Домини казалось, что он посвятил эти проведенные с ней наедине дни и ночи тому, чтобы уничтожить саму память о Берри или о ком-либо еще.

С борта лодки она нырнула в пену, а солнце пробегало пальцами-лучами по морю, будто играло на огромной арфе. Она лениво качалась на волнах, поглядывая на Поля, сидящего в лодке, на его широкие плечи, четко обрисованные солнцем, темные кудри, завивающиеся на шее от влаги. Что-то пронзило ее тело, и Домини поплыла к берегу. Вышла на берег, поморгала, чтобы избавиться от залившей глаза воды, отжала волосы и побежала по песку в тень грота, где была спрятана от жара солнечных лучей их корзина с едой для пикника.

Домини нарезала охлажденную peponi,[16] когда Поль перекувырнулся за борт лодки и направился по песку в ее сторону. Она наблюдала из-под ресниц за ним, одетым только в морского покроя брюки, обнаженного по талию и казавшегося сверкающей статуей из дельфийской бронзы.

— Я вполне готов к этому. — Он бросился на песок рядом с ней и взял из ее рук ломоть дыни. Белые зубы глубоко вонзились в золотистую мякоть, в то время как Домини откусывала от своего ломтя по чуть-чуть, закапывая в теплый мелкий песок пальцы ног.

Над скалами взмыл орел, распластав крылья, вытянув вперед тощую шею. Поль закинул голову, наблюдая за полетом большой темной птицы. При виде семифутового размаха орлиных крыльев на губах его мелькнула улыбка.

— Чудо, — сказал он, — как в пословице. Ты знаешь ее, Домини?

Домини покачала головой, думая, что он сам не менее неукротим и безжалостен, чем любой орел в погоне за добычей.

— В пословице перечисляются несколько чудес, — с улыбкой сообщил он. — И среди них орел в небе, корабль посреди океана… и мужчина с девушкой.

— Как интересно, — сказала она. — Хочешь мясного паштета? — Она наклонилась к корзине с едой и в то же мгновение он ухватил ее за талию.
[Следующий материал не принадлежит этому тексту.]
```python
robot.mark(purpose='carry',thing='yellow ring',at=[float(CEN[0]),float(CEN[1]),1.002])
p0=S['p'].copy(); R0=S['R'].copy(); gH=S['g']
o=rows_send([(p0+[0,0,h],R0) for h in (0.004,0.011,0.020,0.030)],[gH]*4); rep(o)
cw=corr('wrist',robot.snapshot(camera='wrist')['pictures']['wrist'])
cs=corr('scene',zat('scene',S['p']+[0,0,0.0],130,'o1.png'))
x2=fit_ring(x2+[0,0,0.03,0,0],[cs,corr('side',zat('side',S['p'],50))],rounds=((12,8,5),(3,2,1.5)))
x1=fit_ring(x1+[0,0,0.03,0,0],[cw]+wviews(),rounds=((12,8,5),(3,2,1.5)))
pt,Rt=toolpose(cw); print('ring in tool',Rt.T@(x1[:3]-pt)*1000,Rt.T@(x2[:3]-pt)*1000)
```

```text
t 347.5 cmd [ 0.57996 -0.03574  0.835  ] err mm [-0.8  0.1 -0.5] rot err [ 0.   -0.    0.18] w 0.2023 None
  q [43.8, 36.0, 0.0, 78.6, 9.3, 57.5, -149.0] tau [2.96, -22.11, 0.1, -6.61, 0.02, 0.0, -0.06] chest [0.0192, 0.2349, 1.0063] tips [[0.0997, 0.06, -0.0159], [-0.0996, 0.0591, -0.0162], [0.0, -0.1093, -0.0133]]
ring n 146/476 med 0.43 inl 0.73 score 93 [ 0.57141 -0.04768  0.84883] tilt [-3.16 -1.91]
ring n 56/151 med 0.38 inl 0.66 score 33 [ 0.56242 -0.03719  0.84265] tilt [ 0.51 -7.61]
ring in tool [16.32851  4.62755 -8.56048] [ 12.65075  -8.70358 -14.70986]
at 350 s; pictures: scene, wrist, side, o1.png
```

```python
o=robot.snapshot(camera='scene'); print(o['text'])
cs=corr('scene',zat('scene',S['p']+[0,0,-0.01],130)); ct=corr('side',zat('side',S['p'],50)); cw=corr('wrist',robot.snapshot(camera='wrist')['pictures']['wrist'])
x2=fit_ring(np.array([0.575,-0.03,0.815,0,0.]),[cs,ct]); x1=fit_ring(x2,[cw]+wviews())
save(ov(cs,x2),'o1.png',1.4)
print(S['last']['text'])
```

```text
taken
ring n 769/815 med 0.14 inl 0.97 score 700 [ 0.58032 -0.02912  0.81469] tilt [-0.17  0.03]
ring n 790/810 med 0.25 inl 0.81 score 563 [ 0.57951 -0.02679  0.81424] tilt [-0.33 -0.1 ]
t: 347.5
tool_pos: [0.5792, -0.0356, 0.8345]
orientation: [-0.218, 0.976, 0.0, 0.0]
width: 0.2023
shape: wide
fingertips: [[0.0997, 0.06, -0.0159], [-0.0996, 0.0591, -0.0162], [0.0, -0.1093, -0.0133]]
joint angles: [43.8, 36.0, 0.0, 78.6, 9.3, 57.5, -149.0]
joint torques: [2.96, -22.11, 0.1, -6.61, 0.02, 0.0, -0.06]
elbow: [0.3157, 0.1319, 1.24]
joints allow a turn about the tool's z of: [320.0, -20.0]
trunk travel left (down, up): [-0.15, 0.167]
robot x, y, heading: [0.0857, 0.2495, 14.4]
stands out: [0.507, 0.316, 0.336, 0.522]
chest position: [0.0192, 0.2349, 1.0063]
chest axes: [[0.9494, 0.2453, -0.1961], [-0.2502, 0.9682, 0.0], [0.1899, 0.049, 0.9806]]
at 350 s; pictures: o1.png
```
— Верно, накорми зверя, — хрипло прошептал Поль, — тогда он уснет на часок, и ты сможешь спокойно развлекаться, разглядывая разноцветных рыбок и разыскивая кораллы.

Она покраснела, почувствовав в его голосе насмешку, и подала ему великолепный мясной паштет, картонную коробку с йогуртом и несколько крупных помидоров. Он опустился на локоть и принялся за еду, задумчиво глядя чуть прищуренными глазами далеко в море. Домини налила из термоса кофе и добавила в него, как нравилось Полю, дикого меда. Он взял чашку и поднял ее в тосте.

— Stin iyia sou, — сказал он по-гречески.

— За твое здоровье, Поль, — ответила она и отвела взгляд в сторону, стараясь больше не смотреть на него, пока ела и пила кофе. Она была уверена, ее здоровье имело значение для него по единственной причине: он хочет, чтобы она родила ребенка.

Ленч был окончен, остатки еды аккуратно убраны в корзину, и Домини оставила Поля и отправилась разыскивать маленькие озерки в углублениях скал, где жили крошечные рыбки, окрашенные во все цвета радуги, с ангельскими крылышками-плавниками, как крошечные пушинки, проскальзывающие между пальцами Домини, когда она пыталась их поймать.

Поль вытянулся на песке в нескольких ярдах от развлекающейся Домини, подставив обнаженную спину солнцу и положив лицо на скрещенные руки. Домини не знала наверняка, дремлет он или просто с обманчивой ленью сытого и разморенного от солнечного тепла тигра отдыхает.

Домини перебирала несколько найденных ею бледных и гладких, как детские молочные зубы, камешков и все еще сердилась из-за того, как бесцеремонно Поль возвратил Берри его картину.

— Я не желаю, чтобы она была в моем доме, — заявил он. — Ты должна подумать о другом подарке для меня, моя дорогая.

И прошлой ночью Домини, страшно рассерженная, заперла дверь, соединяющую их комнаты. Она лежала в напряжении, прислушиваясь к каждому его движению в соседней комнате. Но он не попытался открыть дверь, и она наконец уснула и проснулась оттого, что Лита раздвигала шторы на окне.

Лита не из тех женщин, которые часто улыбаются, но на губах ее при виде рассыпавшихся по подушкам и сияющих на фоне их белизны густых и пышных волос Домини и ее кожи, казавшейся рядом с голубизной ночной сорочки медового цвета, появилась улыбка.